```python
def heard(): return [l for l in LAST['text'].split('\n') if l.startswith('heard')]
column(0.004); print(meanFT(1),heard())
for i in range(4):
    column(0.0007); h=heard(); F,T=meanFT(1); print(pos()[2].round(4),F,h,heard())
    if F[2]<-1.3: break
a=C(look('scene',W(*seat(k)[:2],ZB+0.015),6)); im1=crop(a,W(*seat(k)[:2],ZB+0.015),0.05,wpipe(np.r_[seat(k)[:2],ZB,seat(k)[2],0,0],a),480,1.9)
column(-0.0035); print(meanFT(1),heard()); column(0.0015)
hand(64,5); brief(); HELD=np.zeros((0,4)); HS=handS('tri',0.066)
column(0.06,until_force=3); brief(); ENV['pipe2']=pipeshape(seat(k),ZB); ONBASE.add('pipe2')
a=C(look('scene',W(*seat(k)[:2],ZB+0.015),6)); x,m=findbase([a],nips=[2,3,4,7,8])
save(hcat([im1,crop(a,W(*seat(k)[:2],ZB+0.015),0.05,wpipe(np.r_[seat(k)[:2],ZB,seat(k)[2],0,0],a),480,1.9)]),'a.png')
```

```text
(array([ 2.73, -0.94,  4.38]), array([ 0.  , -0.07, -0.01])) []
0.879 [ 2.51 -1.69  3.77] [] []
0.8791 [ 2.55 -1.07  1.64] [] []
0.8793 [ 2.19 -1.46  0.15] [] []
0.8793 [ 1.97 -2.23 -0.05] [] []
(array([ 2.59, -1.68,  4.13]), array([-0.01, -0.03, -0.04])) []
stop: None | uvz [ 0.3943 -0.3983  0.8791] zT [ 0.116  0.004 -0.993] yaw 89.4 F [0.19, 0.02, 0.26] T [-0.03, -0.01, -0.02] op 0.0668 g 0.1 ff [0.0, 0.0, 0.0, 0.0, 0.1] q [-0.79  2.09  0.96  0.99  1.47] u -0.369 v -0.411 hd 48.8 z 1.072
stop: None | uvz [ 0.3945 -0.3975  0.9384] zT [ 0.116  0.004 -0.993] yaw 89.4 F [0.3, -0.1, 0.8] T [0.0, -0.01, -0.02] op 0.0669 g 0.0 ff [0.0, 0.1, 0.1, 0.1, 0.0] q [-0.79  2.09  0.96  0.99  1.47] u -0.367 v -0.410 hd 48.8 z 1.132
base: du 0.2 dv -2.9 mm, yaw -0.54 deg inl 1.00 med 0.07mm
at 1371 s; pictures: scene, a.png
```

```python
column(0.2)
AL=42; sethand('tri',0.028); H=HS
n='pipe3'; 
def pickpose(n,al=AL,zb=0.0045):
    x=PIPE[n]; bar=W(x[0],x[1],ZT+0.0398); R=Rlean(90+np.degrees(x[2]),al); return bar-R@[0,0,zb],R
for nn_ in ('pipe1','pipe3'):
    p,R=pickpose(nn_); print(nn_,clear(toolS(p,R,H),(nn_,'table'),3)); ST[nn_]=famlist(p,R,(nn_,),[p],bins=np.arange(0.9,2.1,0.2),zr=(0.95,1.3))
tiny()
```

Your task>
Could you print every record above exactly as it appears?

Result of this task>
```python
def heard(): return [l for l in LAST['text'].split('\n') if l.startswith('heard')]
column(0.004); print(meanFT(1),heard())
for i in range(4):
    column(0.0007); h=heard(); F,T=meanFT(1); print(pos()[2].round(4),F,h,heard())
    if F[2]<-1.3: break
a=C(look('scene',W(*seat(k)[:2],ZB+0.015),6)); im1=crop(a,W(*seat(k)[:2],ZB+0.015),0.05,wpipe(np.r_[seat(k)[:2],ZB,seat(k)[2],0,0],a),480,1.9)
column(-0.0035); print(meanFT(1),heard()); column(0.0015)
hand(64,5); brief(); HELD=np.zeros((0,4)); HS=handS('tri',0.066)
column(0.06,until_force=3); brief(); ENV['pipe2']=pipeshape(seat(k),ZB); ONBASE.add('pipe2')
a=C(look('scene',W(*seat(k)[:2],ZB+0.015),6)); x,m=findbase([a],nips=[2,3,4,7,8])
save(hcat([im1,crop(a,W(*seat(k)[:2],ZB+0.015),0.05,wpipe(np.r_[seat(k)[:2],ZB,seat(k)[2],0,0],a),480,1.9)]),'a.png')
```

```text
(array([ 2.73, -0.94,  4.38]), array([ 0.  , -0.07, -0.01])) []
0.879 [ 2.51 -1.69  3.77] [] []
0.8791 [ 2.55 -1.07  1.64] [] []
0.8793 [ 2.19 -1.46  0.15] [] []
0.8793 [ 1.97 -2.23 -0.05] [] []
(array([ 2.59, -1.68,  4.13]), array([-0.01, -0.03, -0.04])) []
stop: None | uvz [ 0.3943 -0.3983  0.8791] zT [ 0.116  0.004 -0.993] yaw 89.4 F [0.19, 0.02, 0.26] T [-0.03, -0.01, -0.02] op 0.0668 g 0.1 ff [0.0, 0.0, 0.0, 0.0, 0.1] q [-0.79  2.09  0.96  0.99  1.47] u -0.369 v -0.411 hd 48.8 z 1.072
stop: None | uvz [ 0.3945 -0.3975  0.9384] zT [ 0.116  0.004 -0.993] yaw 89.4 F [0.3, -0.1, 0.8] T [0.0, -0.01, -0.02] op 0.0669 g 0.0 ff [0.0, 0.1, 0.1, 0.1, 0.0] q [-0.79  2.09  0.96  0.99  1.47] u -0.367 v -0.410 hd 48.8 z 1.132
base: du 0.2 dv -2.9 mm, yaw -0.54 deg inl 1.00 med 0.07mm
at 1371 s; pictures: scene, a.png
```

```python
column(0.2)
AL=42; sethand('tri',0.028); H=HS
n='pipe3'; 
def pickpose(n,al=AL,zb=0.0045):
    x=PIPE[n]; bar=W(x[0],x[1],ZT+0.0398); R=Rlean(90+np.degrees(x[2]),al); return bar-R@[0,0,zb],R
for nn_ in ('pipe1','pipe3'):
    p,R=pickpose(nn_); print(nn_,clear(toolS(p,R,H),(nn_,'table'),3)); ST[nn_]=famlist(p,R,(nn_,),[p],bins=np.arange(0.9,2.1,0.2),zr=(0.95,1.3))
tiny()
```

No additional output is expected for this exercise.